Tak Sengaja Jadi Bos Penjahat - Chapter 64
Bab 64: Taring Hitam VS Gereja Suci (3)
**Bab 64: Taring Hitam VS Gereja Suci (3)**
Lucy menatap video yang diputar di hadapannya dengan ekspresi serius.
Seperti biasa, dia menjalankan tugas patroli, sekaligus menggantikan atasannya. Namun kemudian, sesuatu yang tak terduga menarik perhatiannya—sebuah riak gelap tiba-tiba muncul di pinggir jalan.
Begitu dia menyentuhnya, video itu mulai diputar.
Biasanya, respons yang tepat dalam situasi seperti ini adalah segera melaporkan anomali tersebut. Tetapi kali ini, itu bukan pilihan.
Video tersebut menunjukkan seseorang yang tampaknya adalah pemimpin Black Fangs.
Meskipun wajah sosok itu dikaburkan, sehingga sulit untuk memastikan apakah itu benar-benar pemimpinnya, metode yang digunakan sangat familiar. Itu adalah taktik yang sering digunakan oleh pemimpin Black Fangs.
Kemungkinan besar… itu memang asli.
Lucy telah mencari petunjuk tentang Taring Hitam, dan sekarang dia mendapati dirinya menatap salah satunya.
Dia menganggap dirinya beruntung—sampai…
Wajahnya mengeras.
Itu wajar saja.
Video itu mengungkap kebenaran yang buruk tentang Gereja Suci.

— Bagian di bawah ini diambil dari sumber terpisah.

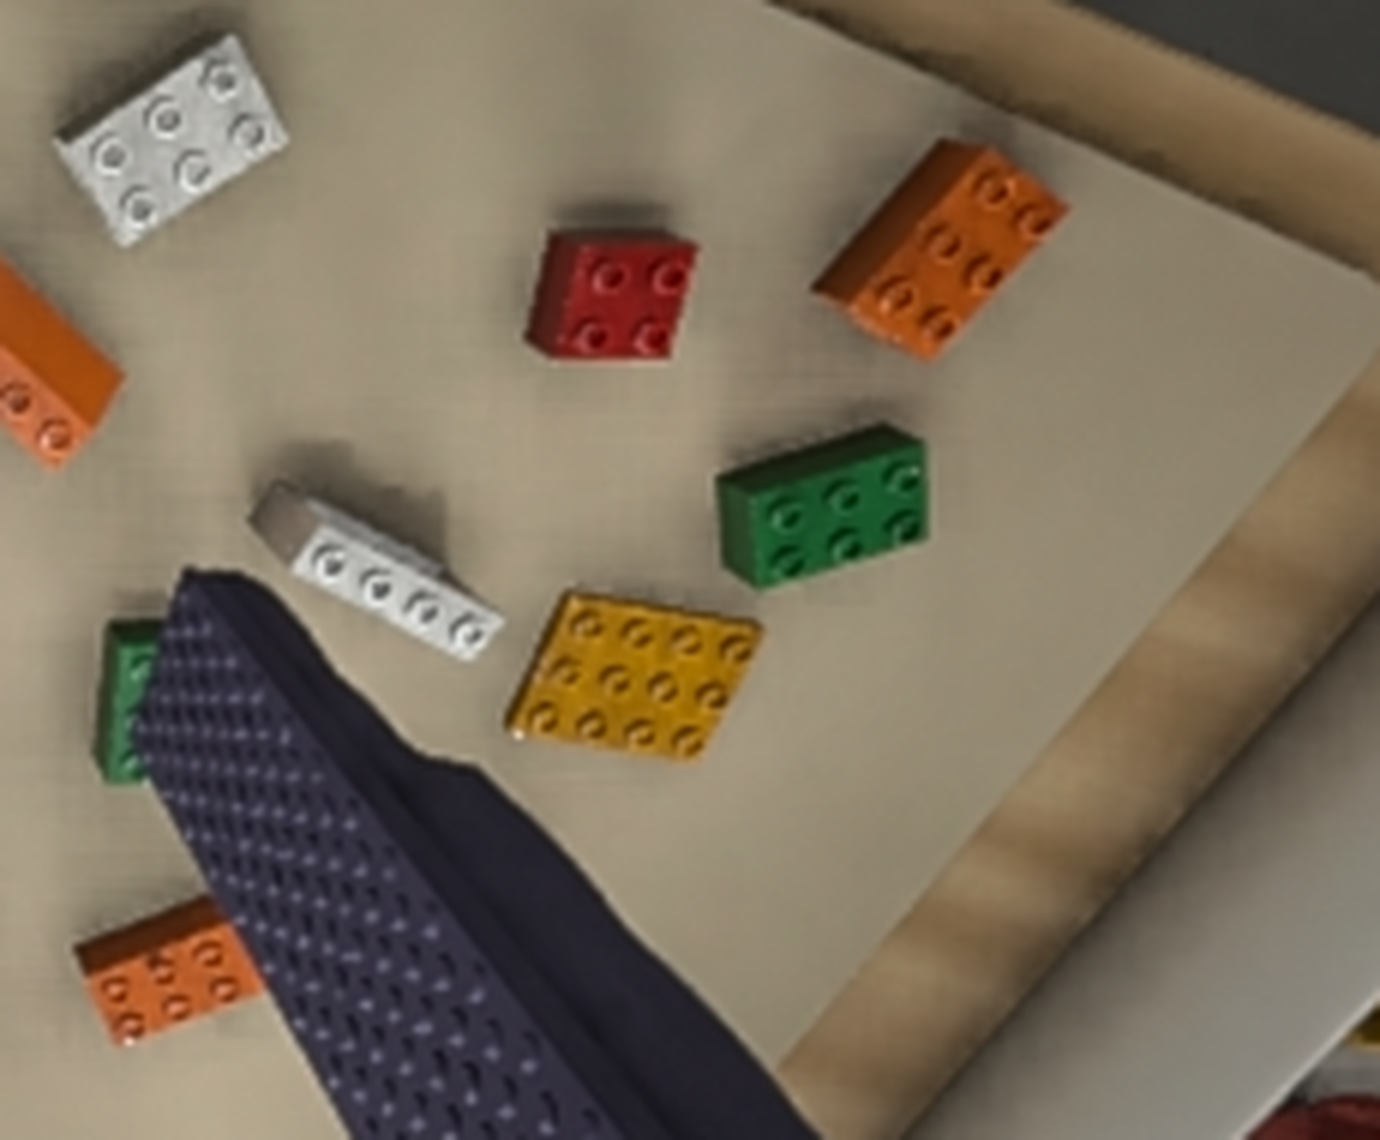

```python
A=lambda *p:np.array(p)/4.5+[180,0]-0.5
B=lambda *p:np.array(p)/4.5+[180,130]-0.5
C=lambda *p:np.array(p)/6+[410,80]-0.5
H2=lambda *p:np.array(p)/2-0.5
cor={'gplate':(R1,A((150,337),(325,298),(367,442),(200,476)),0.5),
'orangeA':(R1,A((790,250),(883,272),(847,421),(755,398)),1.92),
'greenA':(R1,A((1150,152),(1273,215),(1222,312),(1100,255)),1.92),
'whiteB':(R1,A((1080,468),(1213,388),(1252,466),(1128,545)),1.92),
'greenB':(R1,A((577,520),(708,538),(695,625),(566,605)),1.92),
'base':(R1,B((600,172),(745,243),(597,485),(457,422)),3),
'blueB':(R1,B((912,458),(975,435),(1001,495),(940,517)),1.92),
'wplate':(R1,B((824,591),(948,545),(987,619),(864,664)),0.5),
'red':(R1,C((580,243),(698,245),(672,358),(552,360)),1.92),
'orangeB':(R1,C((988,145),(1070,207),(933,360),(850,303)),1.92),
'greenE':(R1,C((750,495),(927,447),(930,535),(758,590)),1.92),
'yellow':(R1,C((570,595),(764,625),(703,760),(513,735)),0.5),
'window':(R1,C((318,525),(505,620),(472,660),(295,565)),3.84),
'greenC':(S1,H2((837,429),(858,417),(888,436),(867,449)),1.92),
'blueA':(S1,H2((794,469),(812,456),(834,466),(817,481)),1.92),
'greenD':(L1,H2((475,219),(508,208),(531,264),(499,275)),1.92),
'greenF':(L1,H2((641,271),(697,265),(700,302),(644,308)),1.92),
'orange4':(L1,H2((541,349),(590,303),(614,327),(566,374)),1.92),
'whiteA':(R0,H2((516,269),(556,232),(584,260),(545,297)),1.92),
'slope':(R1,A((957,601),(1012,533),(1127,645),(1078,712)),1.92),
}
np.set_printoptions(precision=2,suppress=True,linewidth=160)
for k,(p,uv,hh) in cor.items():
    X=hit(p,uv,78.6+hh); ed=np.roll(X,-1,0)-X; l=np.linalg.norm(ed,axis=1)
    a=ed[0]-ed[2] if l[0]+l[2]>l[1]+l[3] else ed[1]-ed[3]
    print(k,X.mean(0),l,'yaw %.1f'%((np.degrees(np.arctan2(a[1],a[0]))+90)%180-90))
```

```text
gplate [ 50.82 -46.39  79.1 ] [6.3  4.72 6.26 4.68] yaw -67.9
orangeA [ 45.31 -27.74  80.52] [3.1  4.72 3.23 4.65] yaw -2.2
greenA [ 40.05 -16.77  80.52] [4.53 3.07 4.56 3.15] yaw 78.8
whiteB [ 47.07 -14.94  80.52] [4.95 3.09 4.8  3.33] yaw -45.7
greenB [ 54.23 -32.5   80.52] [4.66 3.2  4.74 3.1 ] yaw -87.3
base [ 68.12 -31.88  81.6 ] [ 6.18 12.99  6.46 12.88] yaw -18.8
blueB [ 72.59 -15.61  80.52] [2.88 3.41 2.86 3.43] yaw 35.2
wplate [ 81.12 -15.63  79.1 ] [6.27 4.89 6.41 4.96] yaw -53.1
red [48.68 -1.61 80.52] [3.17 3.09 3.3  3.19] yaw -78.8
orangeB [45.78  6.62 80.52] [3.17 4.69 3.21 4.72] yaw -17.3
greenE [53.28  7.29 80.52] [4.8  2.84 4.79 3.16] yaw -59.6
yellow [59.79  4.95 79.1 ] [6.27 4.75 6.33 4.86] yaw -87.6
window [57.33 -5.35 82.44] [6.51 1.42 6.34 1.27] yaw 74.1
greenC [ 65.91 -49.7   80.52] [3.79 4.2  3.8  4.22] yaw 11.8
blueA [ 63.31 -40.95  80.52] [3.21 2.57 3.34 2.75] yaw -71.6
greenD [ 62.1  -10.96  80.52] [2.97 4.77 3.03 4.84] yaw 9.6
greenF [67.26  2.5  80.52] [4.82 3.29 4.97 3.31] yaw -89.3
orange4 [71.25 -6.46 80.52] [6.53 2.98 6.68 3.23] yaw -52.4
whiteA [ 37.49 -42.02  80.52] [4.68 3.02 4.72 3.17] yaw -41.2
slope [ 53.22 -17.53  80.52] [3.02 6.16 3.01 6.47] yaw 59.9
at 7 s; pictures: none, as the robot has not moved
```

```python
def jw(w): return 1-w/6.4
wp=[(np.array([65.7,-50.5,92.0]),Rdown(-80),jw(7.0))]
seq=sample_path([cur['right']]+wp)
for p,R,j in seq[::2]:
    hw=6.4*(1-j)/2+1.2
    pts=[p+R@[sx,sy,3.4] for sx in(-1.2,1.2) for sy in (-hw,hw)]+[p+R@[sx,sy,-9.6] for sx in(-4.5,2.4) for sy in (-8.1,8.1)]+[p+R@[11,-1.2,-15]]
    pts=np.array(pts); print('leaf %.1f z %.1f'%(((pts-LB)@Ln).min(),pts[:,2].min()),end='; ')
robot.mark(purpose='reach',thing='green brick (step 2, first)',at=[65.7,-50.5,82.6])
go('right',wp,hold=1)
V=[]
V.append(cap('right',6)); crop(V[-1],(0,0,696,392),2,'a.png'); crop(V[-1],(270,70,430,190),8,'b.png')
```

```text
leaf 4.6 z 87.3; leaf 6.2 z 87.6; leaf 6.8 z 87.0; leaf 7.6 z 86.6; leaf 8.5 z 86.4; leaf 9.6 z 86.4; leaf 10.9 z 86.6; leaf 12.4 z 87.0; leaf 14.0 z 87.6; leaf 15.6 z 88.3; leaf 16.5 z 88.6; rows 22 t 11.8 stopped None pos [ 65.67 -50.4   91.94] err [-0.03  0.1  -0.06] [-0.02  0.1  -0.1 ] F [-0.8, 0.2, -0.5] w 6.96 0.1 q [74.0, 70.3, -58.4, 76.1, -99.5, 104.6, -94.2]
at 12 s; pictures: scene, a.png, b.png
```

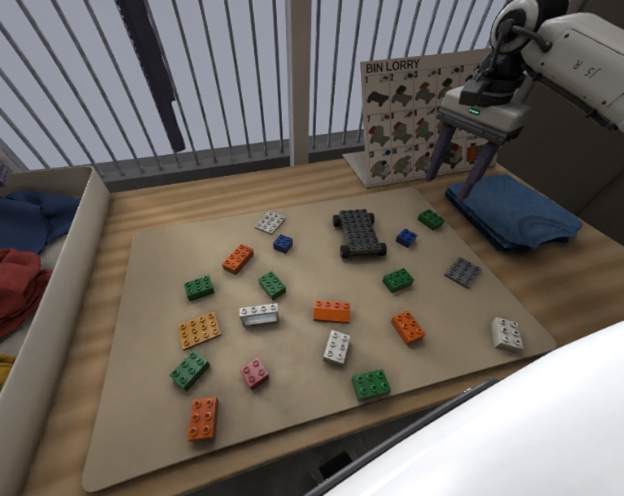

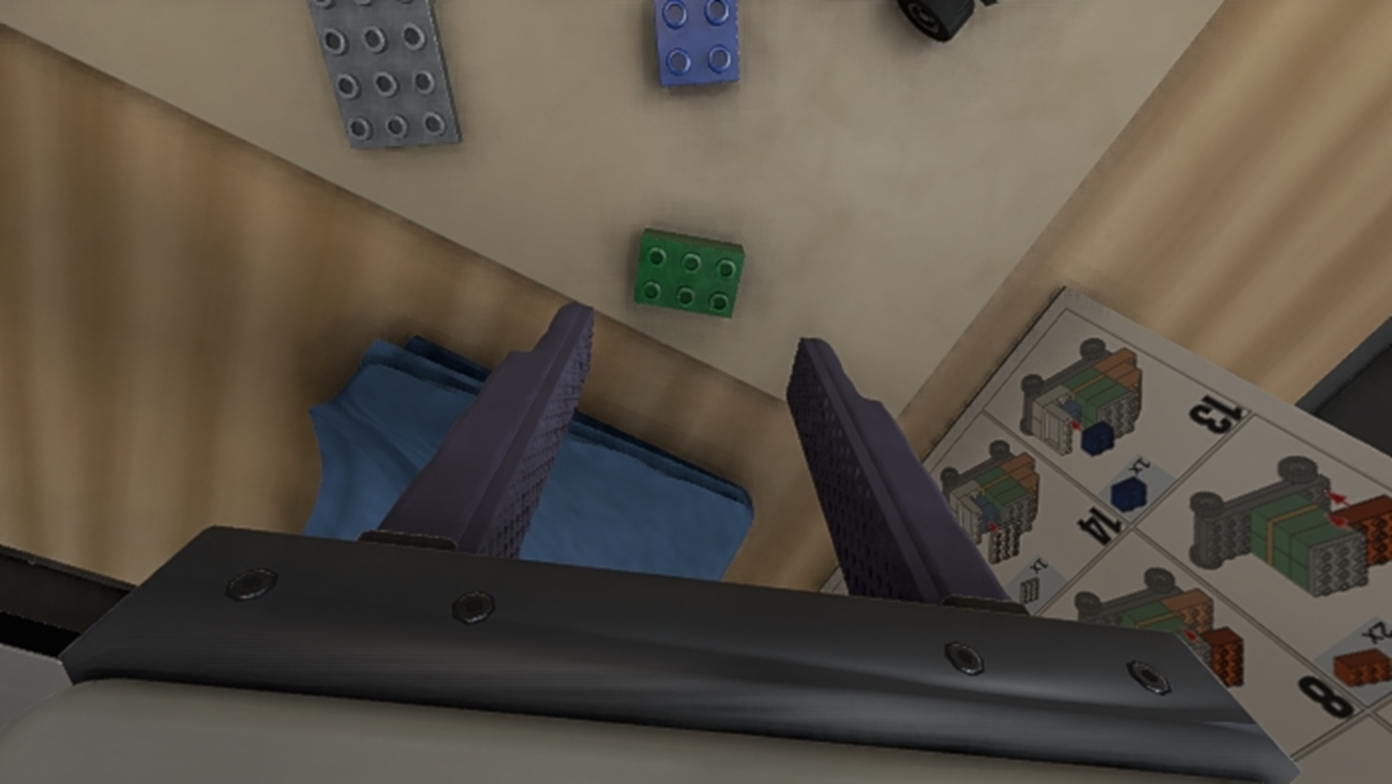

Berbagai adegan mengerikan terlintas di depan mata Lucy, masing-masing lebih mengerikan dari sebelumnya. Keringat dingin mengalir di punggungnya.
Dia memiliki firasat buruk—firasat yang sangat buruk.
“…Bodoh. Kalau kau sangat menyukainya, kenapa kau tidak melakukannya sendiri?”
Kata-kata seniornya terngiang di benaknya.
Tugas mereka adalah membimbing orang-orang yang membutuhkan ke Gereja Suci. Tetapi setiap kali Lucy melihat para seniornya bermalas-malasan, tidak memenuhi tugas mereka, dia menanyai mereka, hanya untuk menerima jawaban yang sama, yaitu acuh tak acuh.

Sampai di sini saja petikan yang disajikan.